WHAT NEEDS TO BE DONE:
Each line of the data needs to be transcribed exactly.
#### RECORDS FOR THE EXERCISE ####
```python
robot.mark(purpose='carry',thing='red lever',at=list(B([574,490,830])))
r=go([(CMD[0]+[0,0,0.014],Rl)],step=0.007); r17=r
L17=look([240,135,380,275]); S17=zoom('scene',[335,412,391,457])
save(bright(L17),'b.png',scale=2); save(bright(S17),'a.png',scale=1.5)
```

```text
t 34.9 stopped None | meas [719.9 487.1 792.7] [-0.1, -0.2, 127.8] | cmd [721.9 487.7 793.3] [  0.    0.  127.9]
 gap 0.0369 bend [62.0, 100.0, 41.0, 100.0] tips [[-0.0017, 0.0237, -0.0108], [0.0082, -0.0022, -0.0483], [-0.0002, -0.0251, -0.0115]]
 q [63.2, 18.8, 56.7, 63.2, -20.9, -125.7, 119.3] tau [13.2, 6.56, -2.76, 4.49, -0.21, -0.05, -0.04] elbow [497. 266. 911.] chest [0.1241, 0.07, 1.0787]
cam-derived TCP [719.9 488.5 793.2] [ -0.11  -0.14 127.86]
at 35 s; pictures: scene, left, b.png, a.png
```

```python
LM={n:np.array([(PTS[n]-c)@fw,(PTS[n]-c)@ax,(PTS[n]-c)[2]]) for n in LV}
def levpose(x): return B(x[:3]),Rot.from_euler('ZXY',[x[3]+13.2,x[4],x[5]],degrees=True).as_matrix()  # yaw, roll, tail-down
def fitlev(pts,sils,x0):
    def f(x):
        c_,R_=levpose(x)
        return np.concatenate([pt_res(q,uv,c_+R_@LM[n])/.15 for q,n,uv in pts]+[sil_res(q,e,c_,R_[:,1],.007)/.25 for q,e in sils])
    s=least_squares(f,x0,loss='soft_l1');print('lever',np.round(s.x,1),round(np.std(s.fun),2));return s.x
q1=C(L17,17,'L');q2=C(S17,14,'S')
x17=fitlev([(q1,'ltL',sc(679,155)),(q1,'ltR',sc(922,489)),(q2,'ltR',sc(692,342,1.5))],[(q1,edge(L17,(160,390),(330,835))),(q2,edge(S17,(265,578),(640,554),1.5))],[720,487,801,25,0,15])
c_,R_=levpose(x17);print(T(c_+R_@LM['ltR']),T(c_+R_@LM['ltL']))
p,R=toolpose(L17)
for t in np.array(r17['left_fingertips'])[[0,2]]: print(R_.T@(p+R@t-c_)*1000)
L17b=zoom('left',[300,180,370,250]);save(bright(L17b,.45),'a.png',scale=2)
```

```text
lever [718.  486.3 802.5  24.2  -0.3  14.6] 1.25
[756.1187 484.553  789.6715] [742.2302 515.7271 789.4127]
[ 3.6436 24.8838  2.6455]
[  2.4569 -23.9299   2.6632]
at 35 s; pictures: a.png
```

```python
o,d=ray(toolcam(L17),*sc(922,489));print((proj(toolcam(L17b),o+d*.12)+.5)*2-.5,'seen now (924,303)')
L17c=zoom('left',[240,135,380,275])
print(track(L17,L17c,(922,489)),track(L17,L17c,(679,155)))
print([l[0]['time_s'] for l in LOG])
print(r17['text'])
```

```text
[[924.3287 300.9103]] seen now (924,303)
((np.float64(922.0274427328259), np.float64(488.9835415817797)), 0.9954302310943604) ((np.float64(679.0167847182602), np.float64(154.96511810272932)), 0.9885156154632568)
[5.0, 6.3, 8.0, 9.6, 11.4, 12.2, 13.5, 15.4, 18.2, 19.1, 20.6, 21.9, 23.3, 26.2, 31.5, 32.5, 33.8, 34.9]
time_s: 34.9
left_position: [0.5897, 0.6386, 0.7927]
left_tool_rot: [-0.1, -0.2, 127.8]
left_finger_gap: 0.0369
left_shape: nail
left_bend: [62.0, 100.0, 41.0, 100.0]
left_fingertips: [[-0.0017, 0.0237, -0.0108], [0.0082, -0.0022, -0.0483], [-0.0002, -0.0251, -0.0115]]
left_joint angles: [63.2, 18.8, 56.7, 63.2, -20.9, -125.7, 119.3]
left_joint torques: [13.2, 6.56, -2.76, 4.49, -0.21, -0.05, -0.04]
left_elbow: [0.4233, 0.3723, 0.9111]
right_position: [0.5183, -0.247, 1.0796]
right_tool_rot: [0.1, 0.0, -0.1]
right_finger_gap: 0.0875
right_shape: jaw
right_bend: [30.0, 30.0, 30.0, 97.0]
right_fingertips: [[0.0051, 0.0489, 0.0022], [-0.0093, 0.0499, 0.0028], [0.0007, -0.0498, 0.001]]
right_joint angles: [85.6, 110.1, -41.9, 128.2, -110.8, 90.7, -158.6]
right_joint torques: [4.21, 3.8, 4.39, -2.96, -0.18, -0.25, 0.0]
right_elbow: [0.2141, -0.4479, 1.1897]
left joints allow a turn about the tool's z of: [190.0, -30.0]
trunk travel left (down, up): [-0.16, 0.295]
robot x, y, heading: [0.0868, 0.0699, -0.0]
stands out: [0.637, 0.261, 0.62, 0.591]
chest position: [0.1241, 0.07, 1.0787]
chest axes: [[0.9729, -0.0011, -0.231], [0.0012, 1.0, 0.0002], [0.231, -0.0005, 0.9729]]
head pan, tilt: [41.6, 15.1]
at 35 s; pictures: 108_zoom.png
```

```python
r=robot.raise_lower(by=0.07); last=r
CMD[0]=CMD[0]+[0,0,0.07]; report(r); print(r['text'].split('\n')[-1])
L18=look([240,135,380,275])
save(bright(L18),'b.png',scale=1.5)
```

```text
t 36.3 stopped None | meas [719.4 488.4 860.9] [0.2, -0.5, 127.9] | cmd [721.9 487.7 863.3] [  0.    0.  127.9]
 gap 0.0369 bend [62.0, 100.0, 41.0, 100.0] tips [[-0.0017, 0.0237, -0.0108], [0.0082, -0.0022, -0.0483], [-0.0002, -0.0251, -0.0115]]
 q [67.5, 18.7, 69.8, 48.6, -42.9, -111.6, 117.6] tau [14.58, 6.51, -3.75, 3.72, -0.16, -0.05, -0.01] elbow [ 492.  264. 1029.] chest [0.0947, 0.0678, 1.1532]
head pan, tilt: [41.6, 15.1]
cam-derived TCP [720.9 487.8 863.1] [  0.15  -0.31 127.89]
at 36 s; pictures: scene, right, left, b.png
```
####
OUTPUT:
```python
robot.mark(purpose='carry',thing='red lever',at=list(B([574,490,830])))
r=go([(CMD[0]+[0,0,0.014],Rl)],step=0.007); r17=r
L17=look([240,135,380,275]); S17=zoom('scene',[335,412,391,457])
save(bright(L17),'b.png',scale=2); save(bright(S17),'a.png',scale=1.5)
```

```text
t 34.9 stopped None | meas [719.9 487.1 792.7] [-0.1, -0.2, 127.8] | cmd [721.9 487.7 793.3] [  0.    0.  127.9]
 gap 0.0369 bend [62.0, 100.0, 41.0, 100.0] tips [[-0.0017, 0.0237, -0.0108], [0.0082, -0.0022, -0.0483], [-0.0002, -0.0251, -0.0115]]
 q [63.2, 18.8, 56.7, 63.2, -20.9, -125.7, 119.3] tau [13.2, 6.56, -2.76, 4.49, -0.21, -0.05, -0.04] elbow [497. 266. 911.] chest [0.1241, 0.07, 1.0787]
cam-derived TCP [719.9 488.5 793.2] [ -0.11  -0.14 127.86]
at 35 s; pictures: scene, left, b.png, a.png
```

```python
LM={n:np.array([(PTS[n]-c)@fw,(PTS[n]-c)@ax,(PTS[n]-c)[2]]) for n in LV}
def levpose(x): return B(x[:3]),Rot.from_euler('ZXY',[x[3]+13.2,x[4],x[5]],degrees=True).as_matrix()  # yaw, roll, tail-down
def fitlev(pts,sils,x0):
    def f(x):
        c_,R_=levpose(x)
        return np.concatenate([pt_res(q,uv,c_+R_@LM[n])/.15 for q,n,uv in pts]+[sil_res(q,e,c_,R_[:,1],.007)/.25 for q,e in sils])
    s=least_squares(f,x0,loss='soft_l1');print('lever',np.round(s.x,1),round(np.std(s.fun),2));return s.x
q1=C(L17,17,'L');q2=C(S17,14,'S')
x17=fitlev([(q1,'ltL',sc(679,155)),(q1,'ltR',sc(922,489)),(q2,'ltR',sc(692,342,1.5))],[(q1,edge(L17,(160,390),(330,835))),(q2,edge(S17,(265,578),(640,554),1.5))],[720,487,801,25,0,15])
c_,R_=levpose(x17);print(T(c_+R_@LM['ltR']),T(c_+R_@LM['ltL']))
p,R=toolpose(L17)
for t in np.array(r17['left_fingertips'])[[0,2]]: print(R_.T@(p+R@t-c_)*1000)
L17b=zoom('left',[300,180,370,250]);save(bright(L17b,.45),'a.png',scale=2)
```

```text
lever [718.  486.3 802.5  24.2  -0.3  14.6] 1.25
[756.1187 484.553  789.6715] [742.2302 515.7271 789.4127]
[ 3.6436 24.8838  2.6455]
[  2.4569 -23.9299   2.6632]
at 35 s; pictures: a.png
```

```python
o,d=ray(toolcam(L17),*sc(922,489));print((proj(toolcam(L17b),o+d*.12)+.5)*2-.5,'seen now (924,303)')
L17c=zoom('left',[240,135,380,275])
print(track(L17,L17c,(922,489)),track(L17,L17c,(679,155)))
print([l[0]['time_s'] for l in LOG])
print(r17['text'])
```

```text
[[924.3287 300.9103]] seen now (924,303)
((np.float64(922.0274427328259), np.float64(488.9835415817797)), 0.9954302310943604) ((np.float64(679.0167847182602), np.float64(154.96511810272932)), 0.9885156154632568)
[5.0, 6.3, 8.0, 9.6, 11.4, 12.2, 13.5, 15.4, 18.2, 19.1, 20.6, 21.9, 23.3, 26.2, 31.5, 32.5, 33.8, 34.9]
time_s: 34.9
left_position: [0.5897, 0.6386, 0.7927]
left_tool_rot: [-0.1, -0.2, 127.8]
left_finger_gap: 0.0369
left_shape: nail
left_bend: [62.0, 100.0, 41.0, 100.0]
left_fingertips: [[-0.0017, 0.0237, -0.0108], [0.0082, -0.0022, -0.0483], [-0.0002, -0.0251, -0.0115]]
left_joint angles: [63.2, 18.8, 56.7, 63.2, -20.9, -125.7, 119.3]
left_joint torques: [13.2, 6.56, -2.76, 4.49, -0.21, -0.05, -0.04]
left_elbow: [0.4233, 0.3723, 0.9111]
right_position: [0.5183, -0.247, 1.0796]
right_tool_rot: [0.1, 0.0, -0.1]
right_finger_gap: 0.0875
right_shape: jaw
right_bend: [30.0, 30.0, 30.0, 97.0]
right_fingertips: [[0.0051, 0.0489, 0.0022], [-0.0093, 0.0499, 0.0028], [0.0007, -0.0498, 0.001]]
right_joint angles: [85.6, 110.1, -41.9, 128.2, -110.8, 90.7, -158.6]
right_joint torques: [4.21, 3.8, 4.39, -2.96, -0.18, -0.25, 0.0]
right_elbow: [0.2141, -0.4479, 1.1897]
left joints allow a turn about the tool's z of: [190.0, -30.0]
trunk travel left (down, up): [-0.16, 0.295]
robot x, y, heading: [0.0868, 0.0699, -0.0]
stands out: [0.637, 0.261, 0.62, 0.591]
chest position: [0.1241, 0.07, 1.0787]
chest axes: [[0.9729, -0.0011, -0.231], [0.0012, 1.0, 0.0002], [0.231, -0.0005, 0.9729]]
head pan, tilt: [41.6, 15.1]
at 35 s; pictures: 108_zoom.png
```

```python
r=robot.raise_lower(by=0.07); last=r
CMD[0]=CMD[0]+[0,0,0.07]; report(r); print(r['text'].split('\n')[-1])
L18=look([240,135,380,275])
save(bright(L18),'b.png',scale=1.5)
```

```text
t 36.3 stopped None | meas [719.4 488.4 860.9] [0.2, -0.5, 127.9] | cmd [721.9 487.7 863.3] [  0.    0.  127.9]
 gap 0.0369 bend [62.0, 100.0, 41.0, 100.0] tips [[-0.0017, 0.0237, -0.0108], [0.0082, -0.0022, -0.0483], [-0.0002, -0.0251, -0.0115]]
 q [67.5, 18.7, 69.8, 48.6, -42.9, -111.6, 117.6] tau [14.58, 6.51, -3.75, 3.72, -0.16, -0.05, -0.01] elbow [ 492.  264. 1029.] chest [0.0947, 0.0678, 1.1532]
head pan, tilt: [41.6, 15.1]
cam-derived TCP [720.9 487.8 863.1] [  0.15  -0.31 127.89]
at 36 s; pictures: scene, right, left, b.png
```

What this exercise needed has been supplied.